Afinal, do Index constam nomes consagrados, como do tcheco Franz Kafka, um dos escritores mais influentes do século XX, com obras que se eternizaram em vários idiomas, como “O processo” e “A metamorfose”, além do autor, poeta, editor e crítico literário estadunidense Edgar Allan Poe. Antes, a formação em língua inglesa incluía, inevitavelmente, suas histórias, quase sempre, coalhadas de mistério e certa dose do macabro, figurando ele como inventor da ficção policial e colaborador do gênero de ficção científica. 

Ademais, dentre nossos clássicos censurados, estão outros nomes representativos, a exemplo de Carlos Heitor Cony, Mário de Andrade, Rubem Fonseca e o até hoje polêmico dramaturgo Nelson Rodrigues. Em que pese sua morte ocorrida há 40 anos, sua obra ainda é estudada, citada, compilada e contestada, seja por suas longas tiradas de humor negro, por sua irreverência incontida, mas, sobretudo, por sua adesão a um realismo deslavado, no momento em que expressa os traços mais representativos do cotidiano.

O intuito de vetar a leitura de obras aclamadas, sem qualquer debate com a sociedade, demonstra o desprezo pelo diálogo e a incapacidade de respeitar a diversidade de pensamentos, em harmonia com a linha de ação do mandatário Bolsonaro. Recentemente, por exemplo, diante da indicação de “Democracia em vertigem” ao Oscar 2020, na categoria Melhor Documentário, de Petra Costa, cineasta brasileira e membro da Academia de Artes e Ciências Cinematográficas desde 2018, mesmo admitindo não ter assistido ao longa-metragem, para não “perder tempo com uma porcaria dessas”, vai além e com a deselegância e incoerência descabida que lhe são peculiares, acrescenta: “para quem gosta do que urubu come, é um bom filme”.     

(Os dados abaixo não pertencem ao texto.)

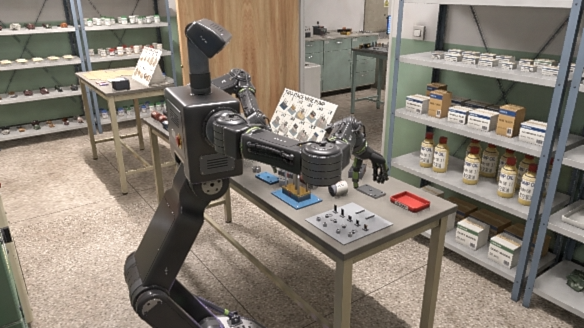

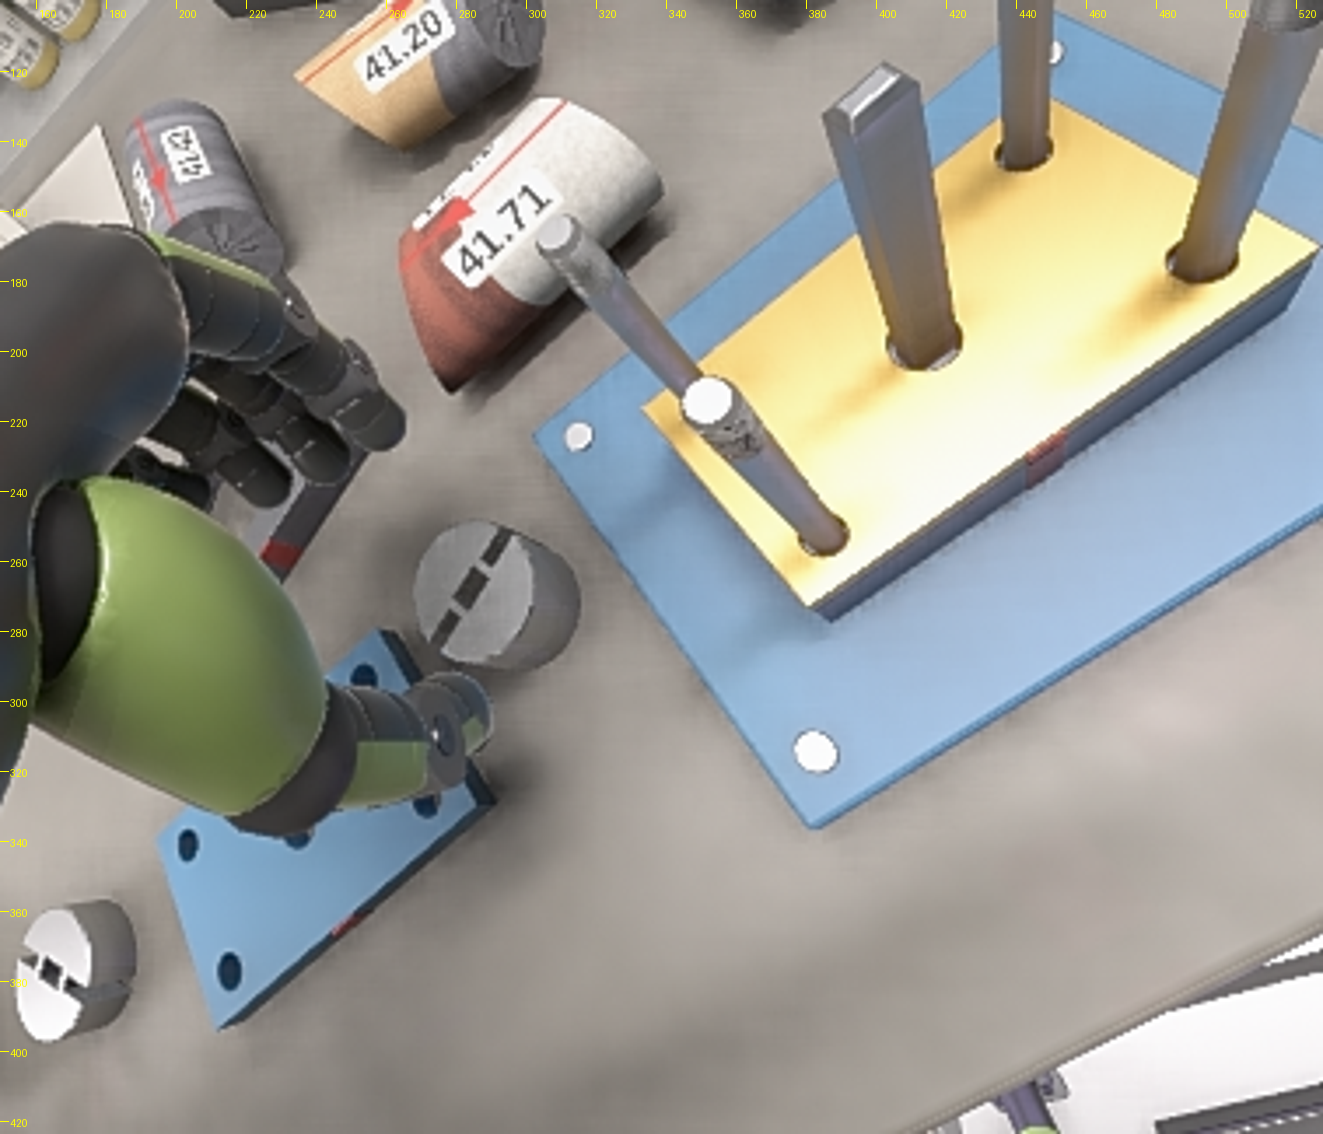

Numa demonstração clara de que o ex coronel rondoniense não está só, mas apenas segue a escola do desrespeito à cultura nacional, ainda há pouco, com a conquista do Prêmio Camões 2019, maior distinção em literatura da escrita portuguesa, pelo grande Chico Buarque, o presidente se recusou a assinar o documento, em meio à ironia de que o faria em 31 de dezembro de 2026. Em rara declaração em redes sociais, o compositor respondeu que a “não assinatura do Bolsonaro no diploma [concedido pelos governos do Brasil e de Portugal] é para mim um segundo prêmio Camões”. 

Por fim, vale a pena rememorar que a censura a livros durante a Ditadura Militar (1964 a 1985) ou em 2020 assemelha-se a uma modalidade de “terrorismo cultural”, expressão cunhada por Alceu Amoroso Lima (Tristão de Athayde). É preciso denunciar o cerco aos livros ou às expressões livres de pensamento, arte e cultura por incautos que teimam em embrutecer e tornar estúpida a população brasileira!